We plan to start with our most awarded beer, the Pale Ale, which exemplifies our commitment to cleanliness and rigorous quality control. The brewing equipment will likely be imported from Germany to maintain the same standards we uphold in Japan, although cost efficiency will also be a factor in final decisions. In terms of employment, we aim to hire more than 20 local staff over time. The first five years will be a learning period marked by experimentation and fine-tuning, but we anticipate strong growth thereafter. Ultimately, our long-term vision is to produce beer in Nepal that can compete and win on the international stage.
How do Isekado’s core principles—craftsmanship, science and mixed management—shape your approach to brewing and beyond?

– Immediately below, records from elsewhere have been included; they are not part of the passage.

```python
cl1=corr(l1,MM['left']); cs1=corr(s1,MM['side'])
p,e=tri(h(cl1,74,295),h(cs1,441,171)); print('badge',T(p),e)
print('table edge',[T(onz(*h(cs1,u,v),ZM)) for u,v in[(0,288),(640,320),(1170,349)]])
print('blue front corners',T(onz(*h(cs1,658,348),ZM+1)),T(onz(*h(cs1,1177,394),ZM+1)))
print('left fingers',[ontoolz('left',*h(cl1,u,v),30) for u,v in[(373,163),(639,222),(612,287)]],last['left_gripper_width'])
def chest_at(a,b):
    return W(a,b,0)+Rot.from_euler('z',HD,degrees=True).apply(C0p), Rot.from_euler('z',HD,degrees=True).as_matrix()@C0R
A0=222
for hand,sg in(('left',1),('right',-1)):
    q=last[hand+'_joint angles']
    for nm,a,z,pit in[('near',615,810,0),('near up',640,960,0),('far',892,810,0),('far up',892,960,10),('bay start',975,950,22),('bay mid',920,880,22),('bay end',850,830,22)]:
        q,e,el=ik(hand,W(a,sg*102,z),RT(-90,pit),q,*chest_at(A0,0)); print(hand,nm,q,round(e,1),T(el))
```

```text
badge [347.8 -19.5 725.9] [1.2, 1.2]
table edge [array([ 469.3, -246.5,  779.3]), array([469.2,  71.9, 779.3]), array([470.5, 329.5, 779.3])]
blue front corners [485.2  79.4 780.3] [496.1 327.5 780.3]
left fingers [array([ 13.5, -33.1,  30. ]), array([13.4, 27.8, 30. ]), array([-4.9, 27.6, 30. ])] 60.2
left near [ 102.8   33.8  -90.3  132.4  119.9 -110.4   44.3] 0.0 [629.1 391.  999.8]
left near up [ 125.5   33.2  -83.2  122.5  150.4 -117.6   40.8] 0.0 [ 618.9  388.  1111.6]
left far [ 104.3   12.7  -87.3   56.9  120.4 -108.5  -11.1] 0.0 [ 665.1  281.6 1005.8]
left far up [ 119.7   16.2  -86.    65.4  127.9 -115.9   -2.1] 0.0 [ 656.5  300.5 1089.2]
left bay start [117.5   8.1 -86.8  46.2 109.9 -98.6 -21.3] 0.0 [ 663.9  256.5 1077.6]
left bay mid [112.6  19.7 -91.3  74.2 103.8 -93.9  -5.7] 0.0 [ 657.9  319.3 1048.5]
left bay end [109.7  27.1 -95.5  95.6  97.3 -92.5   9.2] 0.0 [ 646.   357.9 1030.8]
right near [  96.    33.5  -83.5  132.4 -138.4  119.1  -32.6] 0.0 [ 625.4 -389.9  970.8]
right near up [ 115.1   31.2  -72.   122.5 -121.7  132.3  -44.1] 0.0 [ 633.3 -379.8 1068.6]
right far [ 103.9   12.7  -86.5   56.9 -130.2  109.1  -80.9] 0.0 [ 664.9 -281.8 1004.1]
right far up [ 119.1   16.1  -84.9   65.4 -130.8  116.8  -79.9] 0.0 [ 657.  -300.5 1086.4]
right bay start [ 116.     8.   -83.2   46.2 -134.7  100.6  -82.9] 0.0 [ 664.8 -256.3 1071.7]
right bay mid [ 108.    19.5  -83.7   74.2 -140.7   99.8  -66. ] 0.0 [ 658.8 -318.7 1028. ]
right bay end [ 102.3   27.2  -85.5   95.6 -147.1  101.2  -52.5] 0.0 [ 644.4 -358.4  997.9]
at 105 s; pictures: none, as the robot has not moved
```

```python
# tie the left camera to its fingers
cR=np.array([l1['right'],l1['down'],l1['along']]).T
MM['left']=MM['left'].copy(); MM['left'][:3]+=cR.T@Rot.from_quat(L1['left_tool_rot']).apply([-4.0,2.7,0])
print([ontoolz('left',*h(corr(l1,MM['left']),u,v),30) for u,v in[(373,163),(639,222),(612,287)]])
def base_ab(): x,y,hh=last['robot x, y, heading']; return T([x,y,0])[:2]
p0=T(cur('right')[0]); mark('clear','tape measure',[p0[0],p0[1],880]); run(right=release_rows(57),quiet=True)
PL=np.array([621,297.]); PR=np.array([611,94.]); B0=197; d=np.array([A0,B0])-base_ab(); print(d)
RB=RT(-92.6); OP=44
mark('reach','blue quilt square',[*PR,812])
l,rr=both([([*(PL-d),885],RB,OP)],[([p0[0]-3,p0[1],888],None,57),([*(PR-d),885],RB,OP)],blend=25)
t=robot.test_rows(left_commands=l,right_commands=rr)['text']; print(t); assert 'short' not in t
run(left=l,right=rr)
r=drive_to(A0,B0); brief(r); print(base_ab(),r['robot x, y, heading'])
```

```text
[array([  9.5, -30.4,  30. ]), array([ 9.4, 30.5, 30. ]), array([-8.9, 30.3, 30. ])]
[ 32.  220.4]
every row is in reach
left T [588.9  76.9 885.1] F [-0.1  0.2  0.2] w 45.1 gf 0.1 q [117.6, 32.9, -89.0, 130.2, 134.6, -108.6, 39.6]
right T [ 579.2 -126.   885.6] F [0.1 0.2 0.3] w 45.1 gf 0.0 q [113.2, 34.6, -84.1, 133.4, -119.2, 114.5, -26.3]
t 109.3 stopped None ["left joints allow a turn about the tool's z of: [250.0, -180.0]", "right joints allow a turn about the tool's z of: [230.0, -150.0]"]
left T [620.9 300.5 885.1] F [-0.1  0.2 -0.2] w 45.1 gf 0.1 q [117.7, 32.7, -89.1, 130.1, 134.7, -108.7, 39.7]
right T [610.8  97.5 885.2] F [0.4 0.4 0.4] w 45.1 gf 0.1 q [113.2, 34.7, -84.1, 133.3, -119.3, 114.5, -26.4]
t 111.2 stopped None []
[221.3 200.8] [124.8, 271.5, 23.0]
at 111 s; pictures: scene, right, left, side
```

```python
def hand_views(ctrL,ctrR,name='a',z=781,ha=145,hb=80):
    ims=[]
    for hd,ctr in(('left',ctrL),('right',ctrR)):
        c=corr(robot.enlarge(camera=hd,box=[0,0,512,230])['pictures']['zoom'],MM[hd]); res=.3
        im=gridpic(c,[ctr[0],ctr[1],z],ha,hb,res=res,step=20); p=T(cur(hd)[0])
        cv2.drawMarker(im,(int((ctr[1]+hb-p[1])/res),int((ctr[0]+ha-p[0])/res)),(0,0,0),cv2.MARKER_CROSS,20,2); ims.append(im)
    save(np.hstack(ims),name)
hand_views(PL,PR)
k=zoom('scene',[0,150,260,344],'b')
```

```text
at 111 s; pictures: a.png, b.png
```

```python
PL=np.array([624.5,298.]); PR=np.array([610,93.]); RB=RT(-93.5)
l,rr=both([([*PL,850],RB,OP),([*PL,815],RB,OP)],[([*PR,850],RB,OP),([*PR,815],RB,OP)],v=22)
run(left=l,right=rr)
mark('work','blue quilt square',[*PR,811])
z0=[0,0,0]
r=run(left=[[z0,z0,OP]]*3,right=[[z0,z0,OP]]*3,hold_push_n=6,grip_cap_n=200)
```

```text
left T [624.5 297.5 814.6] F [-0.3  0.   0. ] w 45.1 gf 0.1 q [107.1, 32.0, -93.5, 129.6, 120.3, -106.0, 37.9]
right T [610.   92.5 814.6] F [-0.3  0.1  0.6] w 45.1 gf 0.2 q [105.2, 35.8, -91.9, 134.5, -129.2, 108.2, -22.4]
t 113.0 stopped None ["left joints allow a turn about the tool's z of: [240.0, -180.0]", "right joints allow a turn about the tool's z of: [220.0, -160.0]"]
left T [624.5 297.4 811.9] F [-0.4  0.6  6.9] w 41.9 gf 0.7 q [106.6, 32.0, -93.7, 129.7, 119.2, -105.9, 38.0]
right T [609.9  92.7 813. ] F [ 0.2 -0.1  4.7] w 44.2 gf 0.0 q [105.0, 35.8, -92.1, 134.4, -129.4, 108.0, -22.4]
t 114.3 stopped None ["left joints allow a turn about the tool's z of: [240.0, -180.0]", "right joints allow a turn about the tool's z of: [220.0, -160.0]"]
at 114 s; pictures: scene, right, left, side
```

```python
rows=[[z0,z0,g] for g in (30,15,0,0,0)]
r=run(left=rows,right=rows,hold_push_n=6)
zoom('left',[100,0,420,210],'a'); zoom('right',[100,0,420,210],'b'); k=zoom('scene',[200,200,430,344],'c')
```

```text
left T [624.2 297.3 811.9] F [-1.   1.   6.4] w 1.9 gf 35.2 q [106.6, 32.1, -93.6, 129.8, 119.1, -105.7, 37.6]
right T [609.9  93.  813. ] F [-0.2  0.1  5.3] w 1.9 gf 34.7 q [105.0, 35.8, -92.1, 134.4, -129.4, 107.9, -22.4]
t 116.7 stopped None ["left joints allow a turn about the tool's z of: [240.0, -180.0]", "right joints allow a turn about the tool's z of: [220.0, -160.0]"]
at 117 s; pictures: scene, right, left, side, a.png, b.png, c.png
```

Isekado integrates traditional Japanese craftsmanship with cutting-edge microbiological research. The brewery places a strong emphasis on cleanliness, consistency and a unique management style that blends Japanese attention to detail with Western flexibility and openness. According to the founder, these values are not only crucial in brewing but are also applicable across any high-quality manufacturing endeavor. This philosophy underpins every aspect of Isekado’s operations, from product development to global expansion.